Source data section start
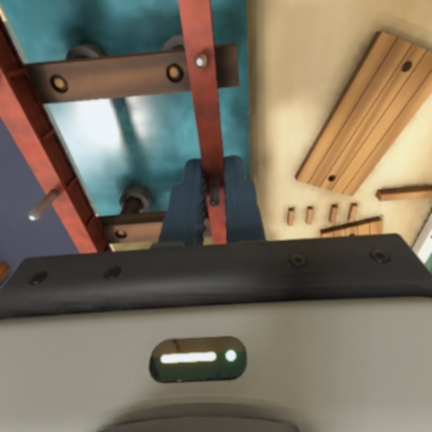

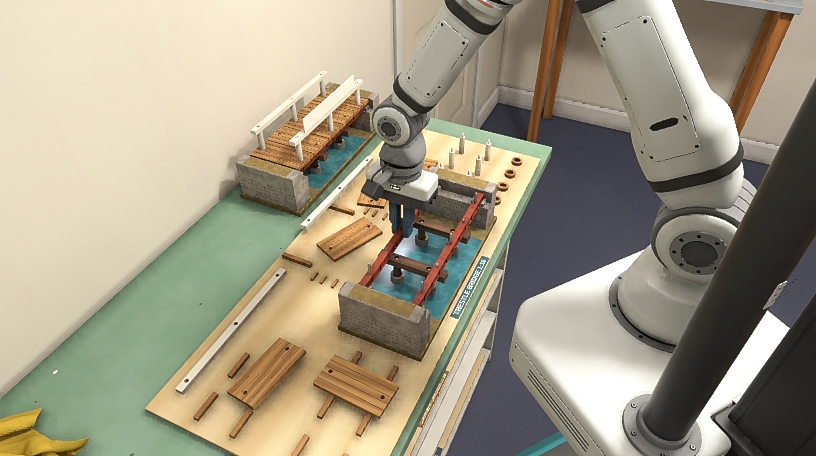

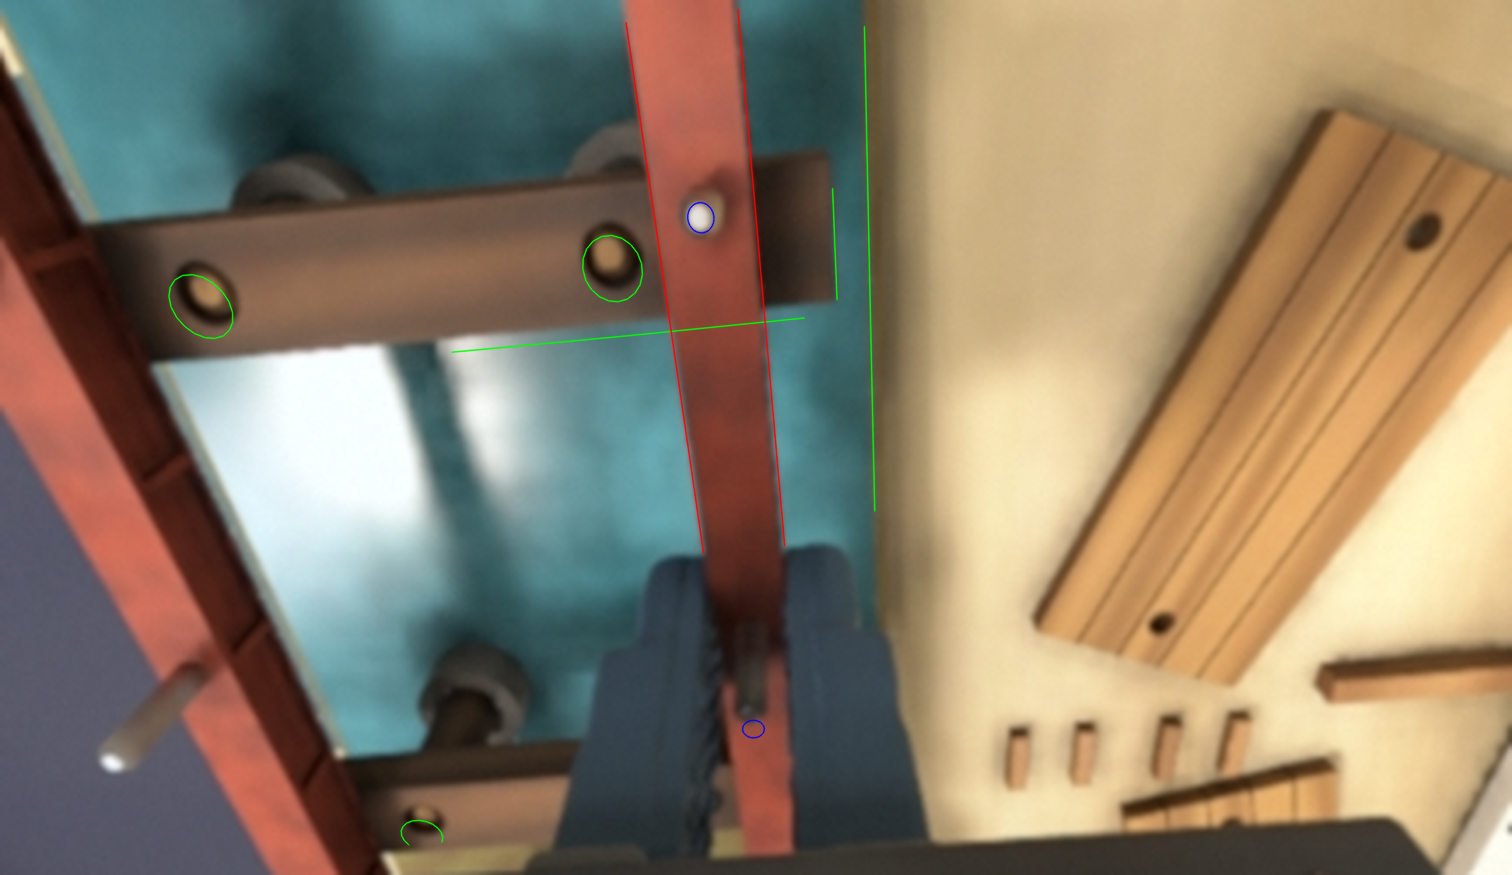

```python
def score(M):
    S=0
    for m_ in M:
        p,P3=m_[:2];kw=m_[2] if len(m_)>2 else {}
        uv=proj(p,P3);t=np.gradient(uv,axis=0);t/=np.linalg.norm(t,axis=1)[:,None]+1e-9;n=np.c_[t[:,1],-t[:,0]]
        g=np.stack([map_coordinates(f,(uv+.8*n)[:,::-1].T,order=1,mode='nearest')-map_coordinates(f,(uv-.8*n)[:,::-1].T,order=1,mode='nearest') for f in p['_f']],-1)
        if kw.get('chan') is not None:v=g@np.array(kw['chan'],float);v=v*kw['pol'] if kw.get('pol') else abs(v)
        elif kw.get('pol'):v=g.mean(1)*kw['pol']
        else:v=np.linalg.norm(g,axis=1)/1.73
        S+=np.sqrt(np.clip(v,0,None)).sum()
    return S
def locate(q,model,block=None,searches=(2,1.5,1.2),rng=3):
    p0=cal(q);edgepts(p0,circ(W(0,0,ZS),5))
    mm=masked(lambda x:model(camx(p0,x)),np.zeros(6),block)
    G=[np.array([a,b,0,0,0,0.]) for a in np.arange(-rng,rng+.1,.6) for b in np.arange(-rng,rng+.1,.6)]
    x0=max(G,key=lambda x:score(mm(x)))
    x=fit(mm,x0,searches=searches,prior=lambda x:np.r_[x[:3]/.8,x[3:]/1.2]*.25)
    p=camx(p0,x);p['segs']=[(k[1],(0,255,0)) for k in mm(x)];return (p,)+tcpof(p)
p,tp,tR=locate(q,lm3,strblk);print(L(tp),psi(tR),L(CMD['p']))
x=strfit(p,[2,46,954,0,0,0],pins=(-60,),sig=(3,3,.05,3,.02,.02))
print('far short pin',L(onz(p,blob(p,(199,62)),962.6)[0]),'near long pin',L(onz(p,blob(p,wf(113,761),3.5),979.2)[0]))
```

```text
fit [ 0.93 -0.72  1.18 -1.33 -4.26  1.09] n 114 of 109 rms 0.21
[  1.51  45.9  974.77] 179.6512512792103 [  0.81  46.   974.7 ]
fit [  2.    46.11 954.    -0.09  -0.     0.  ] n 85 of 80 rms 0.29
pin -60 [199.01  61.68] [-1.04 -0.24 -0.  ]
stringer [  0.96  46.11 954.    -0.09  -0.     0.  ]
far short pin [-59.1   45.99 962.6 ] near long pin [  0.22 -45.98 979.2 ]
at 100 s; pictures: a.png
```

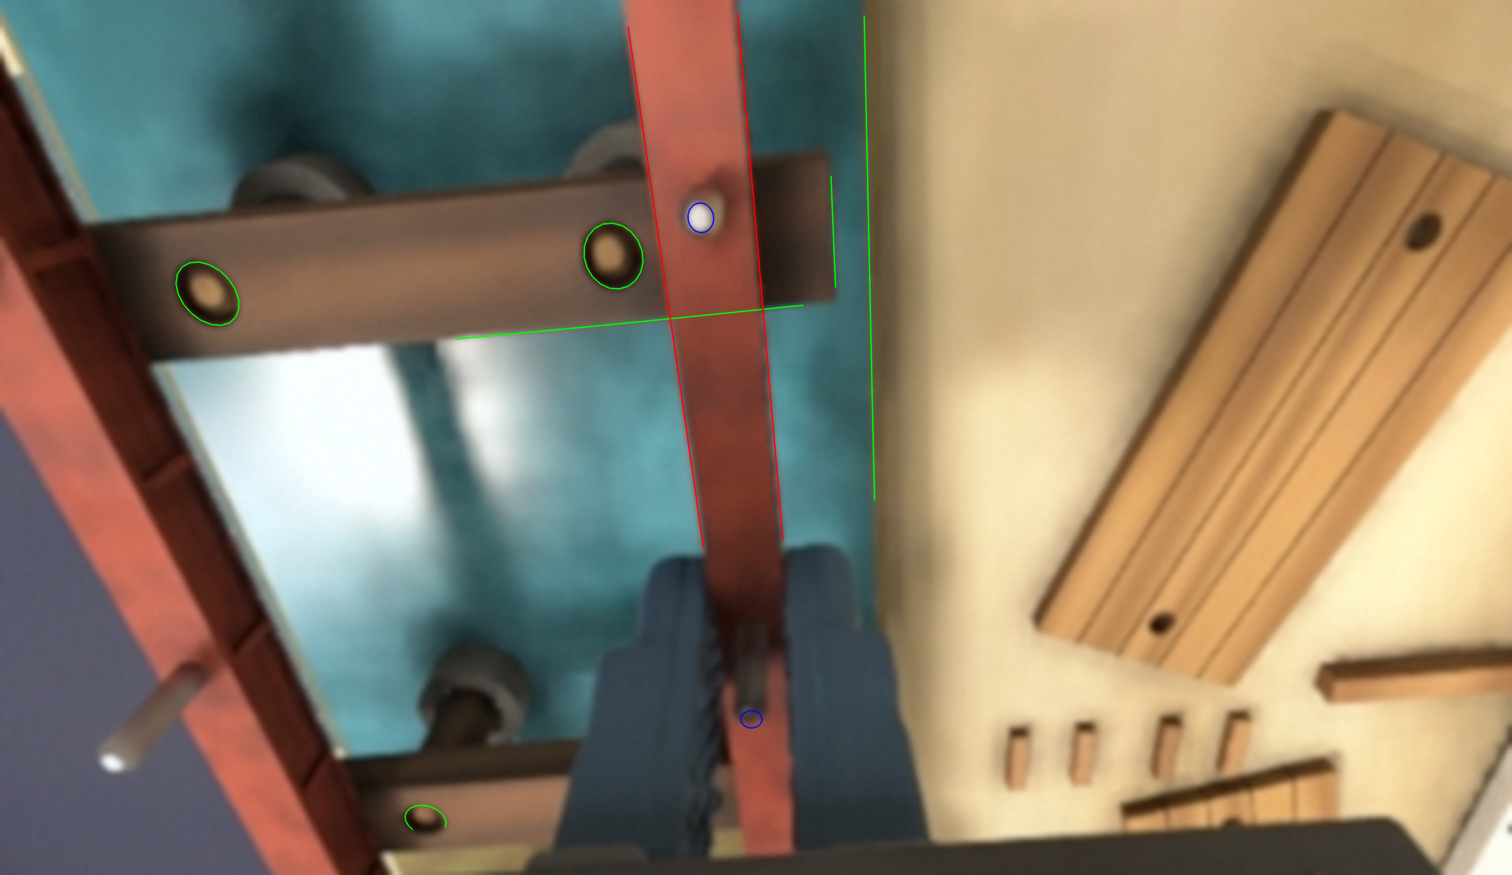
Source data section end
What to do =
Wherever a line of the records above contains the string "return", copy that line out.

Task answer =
    return S
    p=camx(p0,x);p['segs']=[(k[1],(0,255,0)) for k in mm(x)];return (p,)+tcpof(p)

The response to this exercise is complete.